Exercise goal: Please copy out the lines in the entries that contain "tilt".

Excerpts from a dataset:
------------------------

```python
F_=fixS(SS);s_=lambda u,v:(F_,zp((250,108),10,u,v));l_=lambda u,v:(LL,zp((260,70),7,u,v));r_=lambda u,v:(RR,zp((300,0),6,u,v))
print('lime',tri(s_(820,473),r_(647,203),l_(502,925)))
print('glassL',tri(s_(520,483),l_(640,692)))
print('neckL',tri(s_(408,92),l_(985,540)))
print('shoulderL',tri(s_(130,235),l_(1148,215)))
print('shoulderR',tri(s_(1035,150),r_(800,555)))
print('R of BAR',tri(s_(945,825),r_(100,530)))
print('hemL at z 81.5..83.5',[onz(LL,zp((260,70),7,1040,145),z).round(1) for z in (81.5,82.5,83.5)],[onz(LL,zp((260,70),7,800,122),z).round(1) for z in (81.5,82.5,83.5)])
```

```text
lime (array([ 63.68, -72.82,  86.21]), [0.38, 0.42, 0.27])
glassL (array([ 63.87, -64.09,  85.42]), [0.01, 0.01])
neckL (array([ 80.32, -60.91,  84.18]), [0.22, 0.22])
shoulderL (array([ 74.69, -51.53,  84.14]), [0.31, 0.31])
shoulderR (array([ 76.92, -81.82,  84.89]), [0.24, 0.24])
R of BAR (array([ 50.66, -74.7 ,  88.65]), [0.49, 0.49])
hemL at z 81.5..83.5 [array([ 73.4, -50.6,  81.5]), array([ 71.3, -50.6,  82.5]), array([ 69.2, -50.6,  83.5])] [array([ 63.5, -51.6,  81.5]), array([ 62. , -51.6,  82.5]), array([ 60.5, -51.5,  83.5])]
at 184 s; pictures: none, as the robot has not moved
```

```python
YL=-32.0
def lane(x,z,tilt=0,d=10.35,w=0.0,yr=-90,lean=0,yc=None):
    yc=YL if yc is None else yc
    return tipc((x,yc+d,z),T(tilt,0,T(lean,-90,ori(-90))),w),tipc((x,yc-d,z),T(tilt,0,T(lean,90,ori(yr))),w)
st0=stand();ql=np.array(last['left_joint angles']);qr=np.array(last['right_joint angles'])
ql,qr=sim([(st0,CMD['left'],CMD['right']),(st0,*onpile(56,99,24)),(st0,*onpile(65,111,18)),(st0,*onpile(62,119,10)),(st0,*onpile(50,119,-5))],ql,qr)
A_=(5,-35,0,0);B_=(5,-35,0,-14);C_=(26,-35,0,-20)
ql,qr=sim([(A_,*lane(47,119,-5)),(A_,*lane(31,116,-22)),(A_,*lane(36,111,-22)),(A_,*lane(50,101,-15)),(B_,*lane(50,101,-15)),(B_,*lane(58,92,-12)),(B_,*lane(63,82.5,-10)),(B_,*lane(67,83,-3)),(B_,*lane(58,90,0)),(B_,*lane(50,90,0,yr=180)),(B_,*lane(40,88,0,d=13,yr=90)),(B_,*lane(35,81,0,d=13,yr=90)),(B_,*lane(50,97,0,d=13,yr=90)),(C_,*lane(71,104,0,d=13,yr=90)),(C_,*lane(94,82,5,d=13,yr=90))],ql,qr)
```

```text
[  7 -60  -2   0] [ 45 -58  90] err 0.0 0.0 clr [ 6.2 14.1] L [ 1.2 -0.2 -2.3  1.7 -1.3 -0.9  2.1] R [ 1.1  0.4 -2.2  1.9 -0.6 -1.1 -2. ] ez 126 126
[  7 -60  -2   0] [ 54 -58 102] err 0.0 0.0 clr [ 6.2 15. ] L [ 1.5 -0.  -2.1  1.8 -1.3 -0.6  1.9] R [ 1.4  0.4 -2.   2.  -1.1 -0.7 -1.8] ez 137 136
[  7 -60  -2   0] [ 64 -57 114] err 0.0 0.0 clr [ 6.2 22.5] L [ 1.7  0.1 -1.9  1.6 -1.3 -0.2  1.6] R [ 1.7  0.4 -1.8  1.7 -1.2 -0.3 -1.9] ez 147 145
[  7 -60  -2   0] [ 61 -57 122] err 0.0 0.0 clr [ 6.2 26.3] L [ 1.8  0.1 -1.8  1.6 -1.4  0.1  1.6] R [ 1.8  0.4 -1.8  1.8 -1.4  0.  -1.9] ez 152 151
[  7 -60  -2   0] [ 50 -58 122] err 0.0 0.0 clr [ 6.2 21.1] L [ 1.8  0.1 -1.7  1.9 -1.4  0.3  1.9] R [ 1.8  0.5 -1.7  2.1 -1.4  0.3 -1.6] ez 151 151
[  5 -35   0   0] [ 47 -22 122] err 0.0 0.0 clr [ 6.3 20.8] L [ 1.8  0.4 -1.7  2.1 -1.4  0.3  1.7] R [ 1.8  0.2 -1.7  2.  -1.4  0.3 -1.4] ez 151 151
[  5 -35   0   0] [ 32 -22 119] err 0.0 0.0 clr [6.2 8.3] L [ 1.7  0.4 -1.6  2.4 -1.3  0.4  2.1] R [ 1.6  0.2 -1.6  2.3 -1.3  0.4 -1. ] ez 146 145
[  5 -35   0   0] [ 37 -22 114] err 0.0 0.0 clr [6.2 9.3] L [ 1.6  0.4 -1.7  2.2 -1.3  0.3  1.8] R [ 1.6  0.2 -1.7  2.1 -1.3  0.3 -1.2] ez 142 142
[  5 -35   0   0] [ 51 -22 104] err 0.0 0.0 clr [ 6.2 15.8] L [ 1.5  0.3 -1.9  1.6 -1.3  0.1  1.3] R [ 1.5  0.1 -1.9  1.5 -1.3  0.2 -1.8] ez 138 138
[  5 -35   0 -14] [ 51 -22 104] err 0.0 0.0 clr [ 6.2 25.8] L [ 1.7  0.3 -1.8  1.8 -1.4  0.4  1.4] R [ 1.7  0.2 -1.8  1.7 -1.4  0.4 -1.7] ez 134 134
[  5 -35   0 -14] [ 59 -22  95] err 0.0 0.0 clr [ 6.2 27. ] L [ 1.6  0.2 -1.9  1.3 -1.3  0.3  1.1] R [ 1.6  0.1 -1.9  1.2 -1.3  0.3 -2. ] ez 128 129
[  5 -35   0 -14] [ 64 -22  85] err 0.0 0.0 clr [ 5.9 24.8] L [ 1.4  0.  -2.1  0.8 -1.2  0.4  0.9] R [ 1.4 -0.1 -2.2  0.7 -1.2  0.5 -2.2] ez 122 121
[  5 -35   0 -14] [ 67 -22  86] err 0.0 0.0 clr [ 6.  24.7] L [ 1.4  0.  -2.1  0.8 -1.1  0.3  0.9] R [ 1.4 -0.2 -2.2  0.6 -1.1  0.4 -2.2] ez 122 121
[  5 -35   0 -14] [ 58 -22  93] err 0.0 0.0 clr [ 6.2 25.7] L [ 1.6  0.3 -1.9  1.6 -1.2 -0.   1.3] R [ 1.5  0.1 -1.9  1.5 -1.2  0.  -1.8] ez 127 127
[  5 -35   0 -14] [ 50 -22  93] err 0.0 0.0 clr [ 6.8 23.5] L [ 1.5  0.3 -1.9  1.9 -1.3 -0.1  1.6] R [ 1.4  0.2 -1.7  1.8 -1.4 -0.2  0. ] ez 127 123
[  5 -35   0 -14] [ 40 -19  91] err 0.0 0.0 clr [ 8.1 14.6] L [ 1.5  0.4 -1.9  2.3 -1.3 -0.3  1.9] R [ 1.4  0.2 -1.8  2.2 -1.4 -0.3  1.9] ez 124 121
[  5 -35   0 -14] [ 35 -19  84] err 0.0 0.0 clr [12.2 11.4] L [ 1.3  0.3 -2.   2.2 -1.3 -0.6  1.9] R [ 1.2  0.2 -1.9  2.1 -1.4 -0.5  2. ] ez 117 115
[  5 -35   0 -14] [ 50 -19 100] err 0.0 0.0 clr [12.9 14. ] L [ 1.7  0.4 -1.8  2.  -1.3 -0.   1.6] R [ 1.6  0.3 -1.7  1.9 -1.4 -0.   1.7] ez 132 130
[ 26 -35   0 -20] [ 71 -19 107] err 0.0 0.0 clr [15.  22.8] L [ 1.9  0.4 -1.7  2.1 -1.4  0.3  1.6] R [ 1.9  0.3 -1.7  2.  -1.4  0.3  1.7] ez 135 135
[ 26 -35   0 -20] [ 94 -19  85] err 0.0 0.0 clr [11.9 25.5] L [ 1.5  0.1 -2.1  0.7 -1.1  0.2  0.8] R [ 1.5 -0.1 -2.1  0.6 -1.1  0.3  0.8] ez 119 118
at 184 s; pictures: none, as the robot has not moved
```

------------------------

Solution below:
def lane(x,z,tilt=0,d=10.35,w=0.0,yr=-90,lean=0,yc=None):
    return tipc((x,yc+d,z),T(tilt,0,T(lean,-90,ori(-90))),w),tipc((x,yc-d,z),T(tilt,0,T(lean,90,ori(yr))),w)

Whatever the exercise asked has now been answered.